John Vaughan (Financial Advisor) @ Lucid Living
When Lori Mackey used to pull into a gas station, her children would often ask her for money so they could buy candy. Mackey, being a financial literacy expert, turned it into a math problem and a chance to learn about money.She gave each child $1 and told them to come out with as much candy as they could.
So instead of buying a candy bar, her son and daughter would buy less expensive pieces of candy, all while doing math to see how much they could buy for a buck.
Her children have learned some creative ways to spend a dollar and eventually learned how to save money for short-term and long-term goals, as well as the importance of investing and donating their money.
Mackey, who founded Prosperity4Kids.com to help kids and parents learn about money, says being creative is the best way to get children to learn about money.
When you’re young, keeping 10 cents of every dollar for a long-term goal such as college is an easy habit to get into and should lead to saving money later in life, she says. “Most kids, you give them a dollar, and they’ll go out and spend a dollar. … You really need to take these 18 years and teach them about money management and finances.”
Here are six more creative ways to teach your children about money:
Chores. This may not be the most fun way for children to earn money, but doing chores can help teach the value of a Rand. It’s more difficult to spend the Rand you worked a few hours for than to simply get it from Mom.
An allowance is the best way to teach kids about money, but only if tied to chores, Mackey said. The work could also teach them what type of work they want to do in the future.

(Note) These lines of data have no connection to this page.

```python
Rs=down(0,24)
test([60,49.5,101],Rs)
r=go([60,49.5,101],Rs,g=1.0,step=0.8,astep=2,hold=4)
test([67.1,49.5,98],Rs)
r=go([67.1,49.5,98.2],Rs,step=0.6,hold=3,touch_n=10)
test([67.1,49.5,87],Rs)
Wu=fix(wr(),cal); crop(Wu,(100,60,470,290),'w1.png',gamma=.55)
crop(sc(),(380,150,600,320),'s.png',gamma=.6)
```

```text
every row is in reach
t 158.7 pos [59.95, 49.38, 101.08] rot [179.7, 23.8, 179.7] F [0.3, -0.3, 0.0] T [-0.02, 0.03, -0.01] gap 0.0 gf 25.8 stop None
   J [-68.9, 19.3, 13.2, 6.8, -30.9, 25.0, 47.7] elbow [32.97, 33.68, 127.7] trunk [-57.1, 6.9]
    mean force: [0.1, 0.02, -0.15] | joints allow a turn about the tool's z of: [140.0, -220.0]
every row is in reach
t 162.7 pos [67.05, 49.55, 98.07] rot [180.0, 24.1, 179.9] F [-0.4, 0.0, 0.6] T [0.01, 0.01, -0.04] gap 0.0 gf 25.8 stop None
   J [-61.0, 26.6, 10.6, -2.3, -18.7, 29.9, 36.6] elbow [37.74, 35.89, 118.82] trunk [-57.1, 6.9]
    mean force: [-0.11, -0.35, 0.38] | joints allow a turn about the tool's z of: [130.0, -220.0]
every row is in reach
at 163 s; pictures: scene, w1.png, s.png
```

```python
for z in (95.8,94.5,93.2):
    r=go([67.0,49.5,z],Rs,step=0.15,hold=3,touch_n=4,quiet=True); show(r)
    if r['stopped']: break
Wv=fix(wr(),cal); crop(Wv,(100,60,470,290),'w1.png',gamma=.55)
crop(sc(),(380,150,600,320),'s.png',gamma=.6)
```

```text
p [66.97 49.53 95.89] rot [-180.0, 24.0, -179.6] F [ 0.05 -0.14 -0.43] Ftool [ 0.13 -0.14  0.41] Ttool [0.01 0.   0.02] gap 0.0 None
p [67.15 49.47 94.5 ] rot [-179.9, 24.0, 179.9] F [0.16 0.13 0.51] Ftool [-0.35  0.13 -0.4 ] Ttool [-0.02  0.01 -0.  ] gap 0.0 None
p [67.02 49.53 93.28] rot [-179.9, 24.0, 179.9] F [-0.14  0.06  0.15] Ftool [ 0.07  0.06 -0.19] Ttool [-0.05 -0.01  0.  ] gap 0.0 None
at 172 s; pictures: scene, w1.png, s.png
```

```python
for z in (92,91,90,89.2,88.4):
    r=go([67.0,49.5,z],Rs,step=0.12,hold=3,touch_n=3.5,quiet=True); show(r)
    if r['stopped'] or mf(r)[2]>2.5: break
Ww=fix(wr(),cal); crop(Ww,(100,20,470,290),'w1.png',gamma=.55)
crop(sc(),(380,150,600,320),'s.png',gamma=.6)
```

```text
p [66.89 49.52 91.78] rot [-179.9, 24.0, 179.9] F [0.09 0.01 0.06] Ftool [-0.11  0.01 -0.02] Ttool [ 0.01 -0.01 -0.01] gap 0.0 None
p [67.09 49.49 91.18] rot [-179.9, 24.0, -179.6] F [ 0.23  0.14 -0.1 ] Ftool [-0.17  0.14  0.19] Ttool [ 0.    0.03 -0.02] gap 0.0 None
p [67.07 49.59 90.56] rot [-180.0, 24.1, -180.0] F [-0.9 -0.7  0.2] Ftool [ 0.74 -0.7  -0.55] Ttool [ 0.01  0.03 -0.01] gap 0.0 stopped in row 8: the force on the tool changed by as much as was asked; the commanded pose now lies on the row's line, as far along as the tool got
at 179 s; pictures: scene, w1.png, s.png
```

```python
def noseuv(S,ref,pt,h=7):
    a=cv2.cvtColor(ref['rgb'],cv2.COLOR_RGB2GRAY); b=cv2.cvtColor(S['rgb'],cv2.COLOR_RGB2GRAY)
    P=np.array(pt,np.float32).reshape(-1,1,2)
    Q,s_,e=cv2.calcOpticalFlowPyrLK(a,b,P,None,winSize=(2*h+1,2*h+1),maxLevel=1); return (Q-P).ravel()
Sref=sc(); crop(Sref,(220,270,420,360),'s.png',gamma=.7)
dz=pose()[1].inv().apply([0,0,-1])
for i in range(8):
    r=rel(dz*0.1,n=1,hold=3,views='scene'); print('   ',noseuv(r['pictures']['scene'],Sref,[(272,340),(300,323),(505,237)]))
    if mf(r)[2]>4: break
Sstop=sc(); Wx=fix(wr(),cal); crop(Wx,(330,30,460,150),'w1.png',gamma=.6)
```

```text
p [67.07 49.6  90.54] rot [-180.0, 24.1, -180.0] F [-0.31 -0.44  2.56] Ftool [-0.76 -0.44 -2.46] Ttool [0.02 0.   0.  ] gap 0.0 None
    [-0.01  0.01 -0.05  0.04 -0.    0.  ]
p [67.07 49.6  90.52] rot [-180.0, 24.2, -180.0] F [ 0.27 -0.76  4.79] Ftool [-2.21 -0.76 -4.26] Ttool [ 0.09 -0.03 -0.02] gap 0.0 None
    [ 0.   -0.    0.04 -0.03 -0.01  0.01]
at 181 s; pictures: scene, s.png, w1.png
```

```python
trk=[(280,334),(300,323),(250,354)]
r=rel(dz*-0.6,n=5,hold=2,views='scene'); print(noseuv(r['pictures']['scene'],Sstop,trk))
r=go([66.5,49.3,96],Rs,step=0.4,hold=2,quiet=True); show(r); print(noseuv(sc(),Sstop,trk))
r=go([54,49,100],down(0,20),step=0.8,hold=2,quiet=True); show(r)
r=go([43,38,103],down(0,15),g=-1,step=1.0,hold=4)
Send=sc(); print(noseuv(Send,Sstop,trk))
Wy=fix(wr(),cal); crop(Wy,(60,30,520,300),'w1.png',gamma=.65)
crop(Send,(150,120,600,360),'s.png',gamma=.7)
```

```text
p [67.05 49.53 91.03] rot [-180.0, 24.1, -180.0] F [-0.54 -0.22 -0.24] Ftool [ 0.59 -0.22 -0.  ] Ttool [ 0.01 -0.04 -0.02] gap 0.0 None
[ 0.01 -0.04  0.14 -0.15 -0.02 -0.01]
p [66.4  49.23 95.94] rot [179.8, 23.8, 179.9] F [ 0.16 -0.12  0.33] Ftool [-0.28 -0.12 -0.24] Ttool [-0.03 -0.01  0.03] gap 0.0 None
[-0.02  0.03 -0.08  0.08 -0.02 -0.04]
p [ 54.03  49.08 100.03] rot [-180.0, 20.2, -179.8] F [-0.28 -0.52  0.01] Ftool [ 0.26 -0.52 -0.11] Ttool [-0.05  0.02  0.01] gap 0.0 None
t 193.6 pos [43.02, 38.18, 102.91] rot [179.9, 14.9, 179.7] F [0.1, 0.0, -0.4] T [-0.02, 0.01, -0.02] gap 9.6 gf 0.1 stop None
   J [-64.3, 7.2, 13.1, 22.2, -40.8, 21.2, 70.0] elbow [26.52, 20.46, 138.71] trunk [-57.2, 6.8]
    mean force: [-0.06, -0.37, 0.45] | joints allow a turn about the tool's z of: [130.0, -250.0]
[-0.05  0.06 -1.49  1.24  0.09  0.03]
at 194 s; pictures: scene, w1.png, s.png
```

Her son discovered quickly that he prefers selling things to make money instead of doing physical labor.
Selling. For kids who have unwanted belongings to sell, JunkMail has free classifieds. What kid doesn’t have at least a cupboard full of old toys and clothes no longer in use.
Coupon clipping. Donda Combs, a financial wellness speaker whose seminar topics have included how to raise money-savvy kids, says she used to give her children the newspaper and tell them to clip the coupons of anything they recognized that the family normally purchased. If they went to the store with her and brought and used a coupon, she gave them the cash back for using the coupon.
Watch what you drink. Combs has another way to pay children for being thrifty: Pay them the menu price of a beverage when they go out to dinner and order water to drink. Amazingly, she says, they chose to drink much more water.
Waiting period. Anytime her kids, who are now 16 and 19, wanted to buy something, Combs would require a 48-hour waiting period and asked them to research and find three other items they could purchase for the exact same price. It taught them to resist impulse buying, to enjoy “window shopping,” and to make better purchasing decisions.
Shopping control. For each new season of clothes shopping, Combs created a “need” list that included how many of each item was needed and a reasonable price for each item before giving them control of the shopping. If they spent all of the money at the beginning of the season, they wouldn’t be able to “add” a new shirt or other item later for a special party. They found this difficult at first, but it helped them learn to anticipate upcoming events, she says.
“The most important thing for parents is that this is lifelong,” Mckey says of financial literacy. She recommends what’s called the “10-10-10-70 principle,” with 10% of any money a child earns being put into giving, investing, and saving for a long-term goal or for emergency needs, and 70% into saving for the short term or spending wisely.